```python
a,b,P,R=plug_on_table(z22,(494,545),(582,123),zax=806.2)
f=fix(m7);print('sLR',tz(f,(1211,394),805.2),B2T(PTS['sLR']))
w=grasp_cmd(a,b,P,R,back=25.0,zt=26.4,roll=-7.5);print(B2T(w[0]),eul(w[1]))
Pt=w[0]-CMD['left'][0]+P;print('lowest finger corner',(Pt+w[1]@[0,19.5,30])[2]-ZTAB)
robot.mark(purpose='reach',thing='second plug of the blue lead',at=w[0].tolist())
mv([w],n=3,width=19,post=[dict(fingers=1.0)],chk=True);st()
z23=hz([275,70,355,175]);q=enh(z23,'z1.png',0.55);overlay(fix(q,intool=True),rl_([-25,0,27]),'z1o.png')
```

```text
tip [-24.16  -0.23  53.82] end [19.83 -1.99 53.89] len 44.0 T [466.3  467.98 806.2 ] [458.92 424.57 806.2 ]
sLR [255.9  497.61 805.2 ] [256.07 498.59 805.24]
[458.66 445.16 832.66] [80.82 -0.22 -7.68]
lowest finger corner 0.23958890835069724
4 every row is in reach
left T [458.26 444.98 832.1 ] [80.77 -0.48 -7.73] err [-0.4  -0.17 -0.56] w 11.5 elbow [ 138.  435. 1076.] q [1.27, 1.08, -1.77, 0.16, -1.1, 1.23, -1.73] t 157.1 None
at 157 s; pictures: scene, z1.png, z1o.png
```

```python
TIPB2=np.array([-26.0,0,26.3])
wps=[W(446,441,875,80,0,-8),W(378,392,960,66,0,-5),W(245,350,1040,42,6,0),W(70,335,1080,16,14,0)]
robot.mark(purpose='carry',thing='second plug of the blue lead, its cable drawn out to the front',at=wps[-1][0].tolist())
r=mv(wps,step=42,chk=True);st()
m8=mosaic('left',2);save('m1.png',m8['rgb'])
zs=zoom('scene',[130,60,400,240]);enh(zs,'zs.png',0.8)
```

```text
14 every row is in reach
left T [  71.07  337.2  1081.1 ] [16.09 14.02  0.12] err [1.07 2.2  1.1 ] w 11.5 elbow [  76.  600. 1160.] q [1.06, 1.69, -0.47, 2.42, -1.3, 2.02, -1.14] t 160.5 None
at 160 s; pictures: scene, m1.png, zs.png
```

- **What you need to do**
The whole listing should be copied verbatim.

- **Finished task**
```python
a,b,P,R=plug_on_table(z22,(494,545),(582,123),zax=806.2)
f=fix(m7);print('sLR',tz(f,(1211,394),805.2),B2T(PTS['sLR']))
w=grasp_cmd(a,b,P,R,back=25.0,zt=26.4,roll=-7.5);print(B2T(w[0]),eul(w[1]))
Pt=w[0]-CMD['left'][0]+P;print('lowest finger corner',(Pt+w[1]@[0,19.5,30])[2]-ZTAB)
robot.mark(purpose='reach',thing='second plug of the blue lead',at=w[0].tolist())
mv([w],n=3,width=19,post=[dict(fingers=1.0)],chk=True);st()
z23=hz([275,70,355,175]);q=enh(z23,'z1.png',0.55);overlay(fix(q,intool=True),rl_([-25,0,27]),'z1o.png')
```

```text
tip [-24.16  -0.23  53.82] end [19.83 -1.99 53.89] len 44.0 T [466.3  467.98 806.2 ] [458.92 424.57 806.2 ]
sLR [255.9  497.61 805.2 ] [256.07 498.59 805.24]
[458.66 445.16 832.66] [80.82 -0.22 -7.68]
lowest finger corner 0.23958890835069724
4 every row is in reach
left T [458.26 444.98 832.1 ] [80.77 -0.48 -7.73] err [-0.4  -0.17 -0.56] w 11.5 elbow [ 138.  435. 1076.] q [1.27, 1.08, -1.77, 0.16, -1.1, 1.23, -1.73] t 157.1 None
at 157 s; pictures: scene, z1.png, z1o.png
```

```python
TIPB2=np.array([-26.0,0,26.3])
wps=[W(446,441,875,80,0,-8),W(378,392,960,66,0,-5),W(245,350,1040,42,6,0),W(70,335,1080,16,14,0)]
robot.mark(purpose='carry',thing='second plug of the blue lead, its cable drawn out to the front',at=wps[-1][0].tolist())
r=mv(wps,step=42,chk=True);st()
m8=mosaic('left',2);save('m1.png',m8['rgb'])
zs=zoom('scene',[130,60,400,240]);enh(zs,'zs.png',0.8)
```

```text
14 every row is in reach
left T [  71.07  337.2  1081.1 ] [16.09 14.02  0.12] err [1.07 2.2  1.1 ] w 11.5 elbow [  76.  600. 1160.] q [1.06, 1.69, -0.47, 2.42, -1.3, 2.02, -1.14] t 160.5 None
at 160 s; pictures: scene, m1.png, zs.png
```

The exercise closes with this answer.